Australia/Israel Review


The Islamist revolution will be televised

Jun 30, 2010 | Avi Jorisch

 

By Avi Jorisch

In 2001, I came back to the United States after living in Egypt for a long time, and was asked to write a book for the Washington Institute for Near East Policy.

I thought “I’m going to write a book on al-Manar” – Hezbollah’s television station – because I learn languages best by watching television.

And I had started watching al-Manar while I was still living in Egypt. At the time, the Washington Institute said, “Come on, with a name like Avi Jorisch you’re going to go to Lebanon, interview Hezbollah and watch thousands of hours? No dice, it’s not gonna happen.”

But as long as I signed the insurance policy saying that I wasn’t going to get the organisation in trouble in any way, shape or form, they were willing to let me go to Lebanon.

And I have to tell you I was very surprised by what I heard.

Even though I’d watched thousands of hours, the rhetoric that I saw on al-Manar really shocked me. They say what they mean and they mean what they say.

They call for an Islamic republic. They call for the killing of coalition troops, including Australians, in Iraq and Afghanistan on a daily basis. They call for the destruction of the State of Israel, throwing all the Jews into the sea.

They had on a particularly repugnant show that essentially recreated the Protocols of the Elders of Zion, where they accused Jews of basically slicing the throats of little Christian children on Passover for the unleavened bread, really some unbelievable things.

And watching that television, watching that programming and listening to those officials, coming straight from the horse’s mouth, really compelled me to move on to the next phase, where we went after al-Manar television.

From 2004 onwards, we encouraged officials all over the world to essentially ban the television station. When we started off, they were broadcasting on 14 satellite providers, and they were broadcasting bank account details for viewers to give donations to Hezbollah.

Al-Manar had a bureau chief in downtown Washington DC, they had Western corporate sponsors like Coke, Pepsi, Proctor and Gamble, Western Union, that were basically funding them to the tune of somewhere between US$5 and 10 million a year.

This is a station that gets somewhere between 20 and 30 million viewers a day. That’s more viewers than CNN gets around the world combined.

It is a station with an axe to grind and a message to send, and certainly an ideology to propagate. It is a very, very powerful and clever station. It is an enemy not to be underestimated.

But by the end of 2005, we’d really made some tremendous inroads into bringing that station down to size. They were designated by the US Treasury Department, the US State Department, and by the European Union.

Coke, Pepsi, Proctor and Gamble, Western Union and 20 other companies stopped advertising on al-Manar. Their bureau chief [in Washington] was taken in by the FBI, some other bureaus around the world were closed down.

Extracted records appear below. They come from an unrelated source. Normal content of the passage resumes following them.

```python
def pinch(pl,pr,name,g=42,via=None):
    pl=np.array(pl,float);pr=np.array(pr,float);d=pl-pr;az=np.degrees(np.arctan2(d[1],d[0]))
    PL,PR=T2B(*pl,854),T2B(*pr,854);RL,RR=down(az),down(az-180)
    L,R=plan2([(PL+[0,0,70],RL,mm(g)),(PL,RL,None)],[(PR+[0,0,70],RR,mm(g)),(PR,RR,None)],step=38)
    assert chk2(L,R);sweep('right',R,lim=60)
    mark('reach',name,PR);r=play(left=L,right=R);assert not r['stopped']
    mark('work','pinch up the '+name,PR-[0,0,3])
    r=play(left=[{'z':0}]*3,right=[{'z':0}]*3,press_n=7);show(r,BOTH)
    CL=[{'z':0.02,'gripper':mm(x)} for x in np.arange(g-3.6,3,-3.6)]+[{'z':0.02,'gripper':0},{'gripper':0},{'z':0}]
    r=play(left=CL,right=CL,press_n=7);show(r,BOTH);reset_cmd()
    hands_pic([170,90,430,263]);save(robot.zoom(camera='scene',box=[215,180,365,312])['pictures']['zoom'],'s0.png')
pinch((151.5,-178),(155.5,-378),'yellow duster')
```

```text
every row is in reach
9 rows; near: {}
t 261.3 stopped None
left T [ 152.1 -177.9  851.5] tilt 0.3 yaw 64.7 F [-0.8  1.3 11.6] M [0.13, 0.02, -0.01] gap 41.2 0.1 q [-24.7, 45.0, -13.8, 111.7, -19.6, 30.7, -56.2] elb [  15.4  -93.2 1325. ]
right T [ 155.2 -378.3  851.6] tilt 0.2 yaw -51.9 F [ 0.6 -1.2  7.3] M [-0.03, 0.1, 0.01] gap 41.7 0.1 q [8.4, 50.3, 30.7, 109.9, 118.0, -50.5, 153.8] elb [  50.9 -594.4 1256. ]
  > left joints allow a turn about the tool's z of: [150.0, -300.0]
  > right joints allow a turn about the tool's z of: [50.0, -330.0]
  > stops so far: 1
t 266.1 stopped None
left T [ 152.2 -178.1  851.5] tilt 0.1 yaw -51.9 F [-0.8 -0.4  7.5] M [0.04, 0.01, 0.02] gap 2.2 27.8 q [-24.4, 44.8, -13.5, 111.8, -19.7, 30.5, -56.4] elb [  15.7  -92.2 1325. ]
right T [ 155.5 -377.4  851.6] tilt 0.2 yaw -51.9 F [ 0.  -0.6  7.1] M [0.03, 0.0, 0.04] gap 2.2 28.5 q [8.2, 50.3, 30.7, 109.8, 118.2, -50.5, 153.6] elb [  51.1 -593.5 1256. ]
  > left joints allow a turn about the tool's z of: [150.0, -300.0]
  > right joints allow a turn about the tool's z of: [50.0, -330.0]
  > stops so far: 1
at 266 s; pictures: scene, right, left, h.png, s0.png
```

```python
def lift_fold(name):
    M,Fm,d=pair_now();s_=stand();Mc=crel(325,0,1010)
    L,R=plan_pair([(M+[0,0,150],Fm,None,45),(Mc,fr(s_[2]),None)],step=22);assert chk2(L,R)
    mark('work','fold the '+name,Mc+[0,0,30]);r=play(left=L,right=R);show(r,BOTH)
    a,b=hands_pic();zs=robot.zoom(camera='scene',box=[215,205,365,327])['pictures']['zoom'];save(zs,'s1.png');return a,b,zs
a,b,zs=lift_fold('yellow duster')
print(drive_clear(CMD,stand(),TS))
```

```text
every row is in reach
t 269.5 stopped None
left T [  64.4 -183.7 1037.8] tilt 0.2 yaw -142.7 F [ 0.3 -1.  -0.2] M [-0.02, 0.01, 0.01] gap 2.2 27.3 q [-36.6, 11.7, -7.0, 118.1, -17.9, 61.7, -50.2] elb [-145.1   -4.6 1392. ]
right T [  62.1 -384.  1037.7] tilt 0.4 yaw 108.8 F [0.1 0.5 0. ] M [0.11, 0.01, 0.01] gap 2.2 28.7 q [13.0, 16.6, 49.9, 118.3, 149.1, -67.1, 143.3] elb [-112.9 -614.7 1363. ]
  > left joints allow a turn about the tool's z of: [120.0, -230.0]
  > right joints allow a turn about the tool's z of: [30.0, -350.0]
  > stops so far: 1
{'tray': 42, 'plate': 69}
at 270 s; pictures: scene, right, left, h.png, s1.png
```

Twelve out of the 14 satellite providers stopped carrying them: two in France, one in Spain, one in Holland, one in China, one in Thailand, one in Brazil, two in the United States, one in Barbados. It was one of the most amazing things.

But the problem unfortunately still continues. Saudi Arabia and Egypt continue to broadcast the station.

A year or two ago, Indonesia’s Indosat picked up the station and is now broadcasting it to places like Australia, and throughout Southeast Asia.

The fact that the Egyptians and the Saudis continue to carry it actually means that it’s being broadcast throughout the Middle East, and all of Europe.

In other words all Arabic speakers essentially in Europe, half of Africa and this part of the world get to watch these vitriolic messages day-in and day-out.

I don’t have children yet but I can assure you I would not want my children watching this station between the hours of four and six in the afternoon.

Yes, they have programming like Sesame Street and other such wonderful things but between those hours they interlace it with music videos encouraging young children to become suicide bombers, to support what they call the resistance – it really is essentially poisoning the next generation of Arabic speakers, and Muslims alike.

Parts of Europe often say, and even in Australia I understand, that there’s an external wing of Hezbollah, there’s the kinder, gentler side and then there’s the other militant wing. That is a farce. I hate to break it to you but in my own talks with Hezbollah, and I had the opportunity to spend a lot of time with that organisation in Lebanon, they themselves say, “Wings? What are you talking about, we’re one and the same.”

 

Avi Jorisch is the founder of the Red Cell Intelligence Group, a Washington-based counter-terrorism consultancy, and is a senior fellow at the Foundation for the Defence of Democracies. Previously, he served as a policy adviser at the US Treasury’s Office of Terrorism and Financial Intelligence. In 2004, he authored Beacon of Hatred: Inside Hezbollah’s al-Manar Television for the Washington Institute for Near East Policy, the first comprehensive study of al-Manar. He recently visited Australia as a guest of Limmud Oz and AIJAC. The above is excerpted from his June 12 address to AIJAC in Melbourne.